The Quaker way is based on the conviction that there is 'something of God in everyone'. And so, our worship is the time spent with others when we attend quietly to this divine spark within. Other Friends may call this a listening to the inner voice or being open to the inner light.
Can you just walk in?
Everyone is welcome to attend meeting. As you come through the outer door you will get friendly smiles and someone is there to open the door into the main meeting room. If it is your first visit you may be given an information pack to help you understand what is going on and why.
Sadly, there are some unhelpful and outdated clichés attached to Quakerism. Quakers, or Friends as we call ourselves, are just friendly normal people! Even so, visitors may be unsure what to expect. First of all, people do not dress up! They wear everyday clothes, seldom is anyone particularly smart. There are people of all ages and types. Of course some are members, but many are attenders, that is people who worship with us but have not (yet) applied for membership. Some attenders do go on to become Quakers, others are content long term just to be part of the meeting. People may have a completely different faith but also choose to attend Quaker meetings.

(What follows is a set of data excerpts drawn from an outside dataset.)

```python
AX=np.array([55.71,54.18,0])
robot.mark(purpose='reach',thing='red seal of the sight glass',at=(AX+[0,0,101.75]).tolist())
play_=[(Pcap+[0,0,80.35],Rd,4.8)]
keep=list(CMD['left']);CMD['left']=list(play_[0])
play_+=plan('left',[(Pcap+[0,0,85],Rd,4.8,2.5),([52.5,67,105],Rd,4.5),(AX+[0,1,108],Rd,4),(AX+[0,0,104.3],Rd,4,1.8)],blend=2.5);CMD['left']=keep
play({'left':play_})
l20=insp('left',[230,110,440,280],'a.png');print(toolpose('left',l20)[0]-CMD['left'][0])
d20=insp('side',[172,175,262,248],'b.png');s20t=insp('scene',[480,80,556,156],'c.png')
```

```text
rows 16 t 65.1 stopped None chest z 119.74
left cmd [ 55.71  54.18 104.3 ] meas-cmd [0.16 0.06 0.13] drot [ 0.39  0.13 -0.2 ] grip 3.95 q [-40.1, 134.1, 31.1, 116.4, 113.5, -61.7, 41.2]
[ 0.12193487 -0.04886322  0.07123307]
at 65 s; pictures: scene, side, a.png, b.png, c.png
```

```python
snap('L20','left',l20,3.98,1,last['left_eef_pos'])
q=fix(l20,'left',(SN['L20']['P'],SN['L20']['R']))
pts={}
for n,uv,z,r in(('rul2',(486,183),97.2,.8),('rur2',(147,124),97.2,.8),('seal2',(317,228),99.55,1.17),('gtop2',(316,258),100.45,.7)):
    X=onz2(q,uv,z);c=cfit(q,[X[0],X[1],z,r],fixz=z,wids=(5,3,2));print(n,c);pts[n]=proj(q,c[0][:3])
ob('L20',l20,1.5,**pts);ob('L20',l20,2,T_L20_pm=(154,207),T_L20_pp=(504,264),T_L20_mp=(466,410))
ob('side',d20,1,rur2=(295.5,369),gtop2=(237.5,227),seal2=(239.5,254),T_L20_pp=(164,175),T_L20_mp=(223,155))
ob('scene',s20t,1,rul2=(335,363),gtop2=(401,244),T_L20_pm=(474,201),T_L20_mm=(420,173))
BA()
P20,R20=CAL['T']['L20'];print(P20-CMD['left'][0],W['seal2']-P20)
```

As you go in you are struck by the simplicity of the room. There are no ornaments or church-like decorations. There are no distractions. Chairs are arranged in circles around a central table. The table is used later on as somewhere to put notices and leaflets.
Quakers say that meeting for worship begins when the first person has sat down in the meeting room. So, unless you are the first person, you will see people sitting silently, generally with their eyes closed. You can sit wherever you like, perhaps pick up a copy of the Bible or a Quaker book if you want to. Hopefully, after the time of the start of the Meeting, only one or two latecomers will slip in. Then everything is peaceful and quiet, with the odd cough maybe!
After a certain time, when a stillness has taken hold of the worshippers, someone may stand up feeling led to speak. A meeting for worship is not a discussion group. Words spoken, called spoken ministry, are for the deepening of the act of worship and at best are given out of a feeling that one is compelled to give them. They are followed by a period of silence so that all present may have the time to reflect on them. Other ‘ministers’ may likewise speak when they feel inspired to do so. Friends have found it best that people speak once only and the fewer words the better, so that they can concentrate on the message given. Sometimes there is silence throughout the whole meeting.
After the shaking of hands, which marks the end of meeting, visitors from other Quaker groups bring greetings. Newcomers, whether they are attenders or Quakers, are invited to introduce themselves. But they do this only if they want to. Notices are read out about events, meetings to come and issues that affect the group. Then tea and coffee are served – a few coins towards the cost are appreciated. People are friendly and someone may introduce themselves to you, if you look as though you feel like socialising. But you will not be pestered in any way. There are books and leaflets on sale with some excellent introductory material.
Two Quaker elders who are ready to answer any questions will have been pointed out. There are various opportunities outside the meeting to find out more by joining in discussion groups and other events. Details of these are announced. It is up to you whether to simply attend and share the meeting or whether you want to go further. There is absolutely no pressure or expectation from anybody. Above all it is, quietly … very simple and friendly.